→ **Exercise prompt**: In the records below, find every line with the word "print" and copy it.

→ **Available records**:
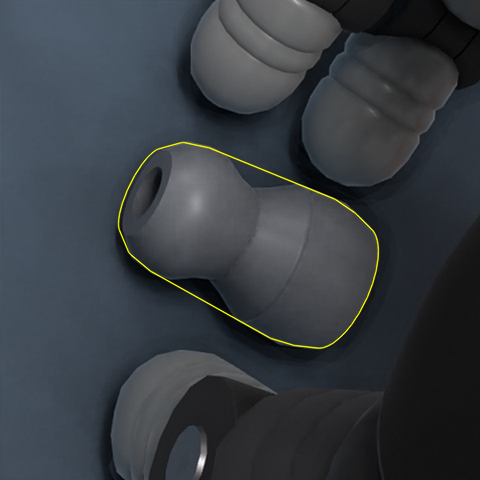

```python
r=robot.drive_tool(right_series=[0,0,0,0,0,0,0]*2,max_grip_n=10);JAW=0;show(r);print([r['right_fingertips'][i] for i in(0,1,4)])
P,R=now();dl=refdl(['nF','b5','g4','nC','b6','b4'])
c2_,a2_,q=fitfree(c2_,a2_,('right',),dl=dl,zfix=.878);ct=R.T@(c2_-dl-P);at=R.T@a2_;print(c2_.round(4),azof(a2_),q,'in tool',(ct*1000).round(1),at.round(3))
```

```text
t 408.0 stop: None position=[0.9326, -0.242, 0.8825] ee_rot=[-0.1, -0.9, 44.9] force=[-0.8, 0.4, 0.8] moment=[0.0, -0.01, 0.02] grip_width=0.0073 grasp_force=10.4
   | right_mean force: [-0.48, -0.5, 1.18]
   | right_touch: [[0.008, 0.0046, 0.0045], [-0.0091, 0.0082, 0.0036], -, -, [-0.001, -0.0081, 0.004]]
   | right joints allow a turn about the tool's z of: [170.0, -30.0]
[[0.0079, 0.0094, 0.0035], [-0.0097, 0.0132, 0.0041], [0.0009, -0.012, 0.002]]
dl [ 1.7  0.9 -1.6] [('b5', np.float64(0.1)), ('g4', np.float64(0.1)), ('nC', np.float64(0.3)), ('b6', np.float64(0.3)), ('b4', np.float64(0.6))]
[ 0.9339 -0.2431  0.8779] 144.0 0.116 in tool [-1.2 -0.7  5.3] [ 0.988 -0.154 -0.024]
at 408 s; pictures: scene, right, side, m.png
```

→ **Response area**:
r=robot.drive_tool(right_series=[0,0,0,0,0,0,0]*2,max_grip_n=10);JAW=0;show(r);print([r['right_fingertips'][i] for i in(0,1,4)])
c2_,a2_,q=fitfree(c2_,a2_,('right',),dl=dl,zfix=.878);ct=R.T@(c2_-dl-P);at=R.T@a2_;print(c2_.round(4),azof(a2_),q,'in tool',(ct*1000).round(1),at.round(3))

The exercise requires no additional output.